Movie Notes: Revenge, dir: Coralie Fargeat, 2018

 

I love movies because they’re such good indicators of what’s going on in the collective consciousness.

We get to watch our deepest struggles, conflicts and concerns play out as literal projections on larger-than-life screens all over the world. And then we get to see where these stories take us as individuals – how they impact us, what they make us feel, where we stand in relationship to them.

These are our Greek myths, our Gods and Goddesses, our means of contextualizing present day life through the code of storytelling.

And so it should be no great surprise that 2018 sees a striking cinematic first:

An exploitation rape/revenge fantasy written and directed by a woman.

And, yes, it’s a brutal, convention-shattering movie that deeply reflects the ethos and momentum of the recent “time’s up” movement.

Coralie Fargeat’s Revenge is the rare rape/revenge movie that  refuses to present the heroine as the very model of a virtuous, do-gooding, innocent young woman –

And also refuses to present the attackers as the kind of inbred hillbillies we see in something like I Spit On Your Grave or the psychopathic home invaders we see in something like Last House On the Left.

Those kinds of characterizations can be destructive for a number of reasons –

Chiefly because they subtly (or not so subtly) reinforce the idea that there are women who “deserve” to be raped and then there are those women who don’t deserve to be raped (good girls we can root for), that there are women who “deserve” to have our sympathy as assault victims and then there are those women who don’t deserve our sympathy as assault victims –

And it all depends on how they conduct themselves – what they wear, how they act, their overall character.

Meanwhile, using stock villains from the fringes of society allows viewers to subtly (or again, not so subtly) eroticize the rape because it is so far removed from the world we actually know –

In other words, these people are not like us –

Which means that we as viewers get to have our cake and eat it too:

We can secretly get off on the fantasy version of rape and then pat ourselves on the back for rooting for the (morally approved) heroine when she gets her vengeance.

It’s exploitation in the guise of a liberation narrative – which tacitly reinforces the very cultural attitudes that produce a movie like this in the first place.

The beauty of Revenge is that it blows all that wide open by providing us with a heroine who is the epitome of a woman who “asks for it” –

A flirtatious blonde who sleeps with married men, boldly flaunts her body and puts herself in potentially dangerous sexual situations…
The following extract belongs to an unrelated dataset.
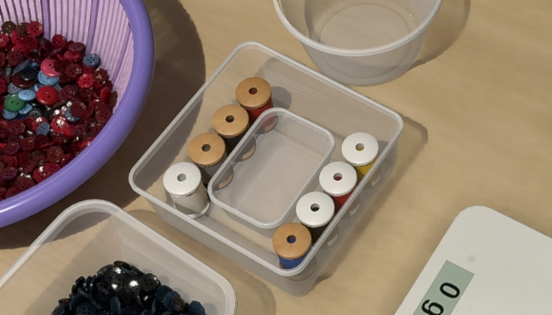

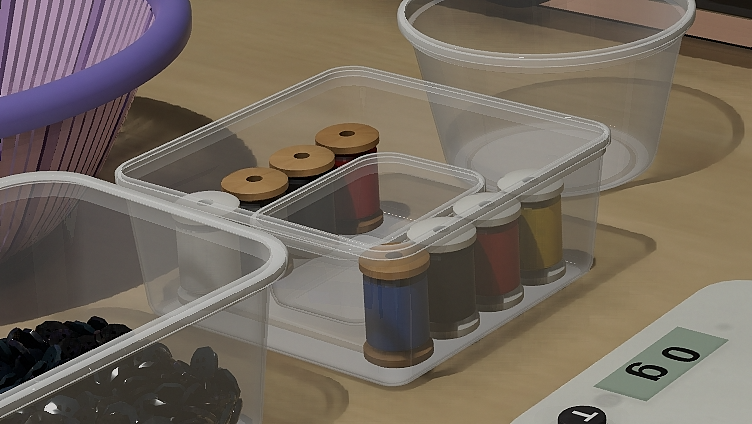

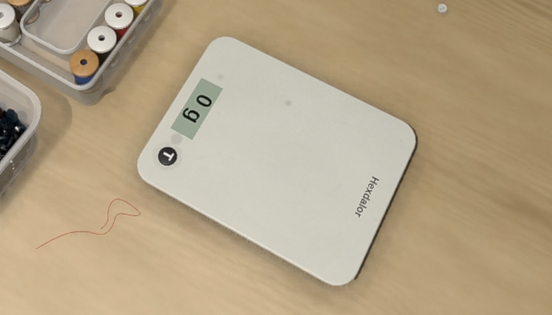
And then Revenge asks us to see the injustice committed against her.

In fact, Revenge builds a whole dramatic narrative around the idea that our heroine has been unequivocally wronged and, even better, that we should be aligned with her sense of innate and total righteousness against her attackers.

And, in doing so, Revenge asks us to look at the cultural places where we would dismiss someone like our heroine as “asking for it.”

Meanwhile, her attackers are indeed men who inhabit our actual world – they live in nice homes, they’re married with children, they watch TV (ogling the models and getting amped up by aggressive wrestling)…

They are the product of, the participants in, and the agents of a culture that allows them to feel entitled to sex from a comely young blonde who puts it all out there.

They are on every street corner.

They are in every office.

They are in every sports bar.

In fact, all of the characters are introduced as an active part of this culture – both the men who commit the central crime and also our heroine who longs to go to LA to be “noticed” – a culture that hits very close to home, the same culture that created the Steubenville rape, the same culture that created the Brock Turner case –

And, for that very reason, this rape revenge “fantasy” is no longer such an easy fantasy.

And, for me, that is the simple and timely brilliance of a movie like Revenge –

It completely annihilates the built-in coding of the usual rape/revenge fantasy and instead places it squarely in the dramatic domain where it actually belongs:

Casual sexual entitlement, everyday sexual aggression and easy victim blaming.

A genre narrative has been shattered.

And from the remains we have a mirror reflecting the very cultural values that gave birth to this kind of film genre in the first place.

In other words, the “fantasy” isn’t so easy to swallow when it features some of the actual men of our world who rape (and get away with it) –

When it features some of the actual women in our world who get assaulted (and then blamed for it).

We can no longer get lost in the eroticized fiction of it.

We can no longer make excuses for our own enjoyment of it.

We can no longer ignore the movie’s impact on – and perpetuation of – the very thing that it pretends to condemn.

In the same way that Buffy the Vampire Slayer made a fearless heroine out of the vacuous blonde who typically gets killed early in the story, Revenge transforms the scapegoated sex assault victim into a mythic warrior.

Something has been reclaimed.

And though her bloody revenge might not be the best prescription for restoring sexual balance in our world, it is certainly a real and ferocious battle cry letting us know that time is indeed up.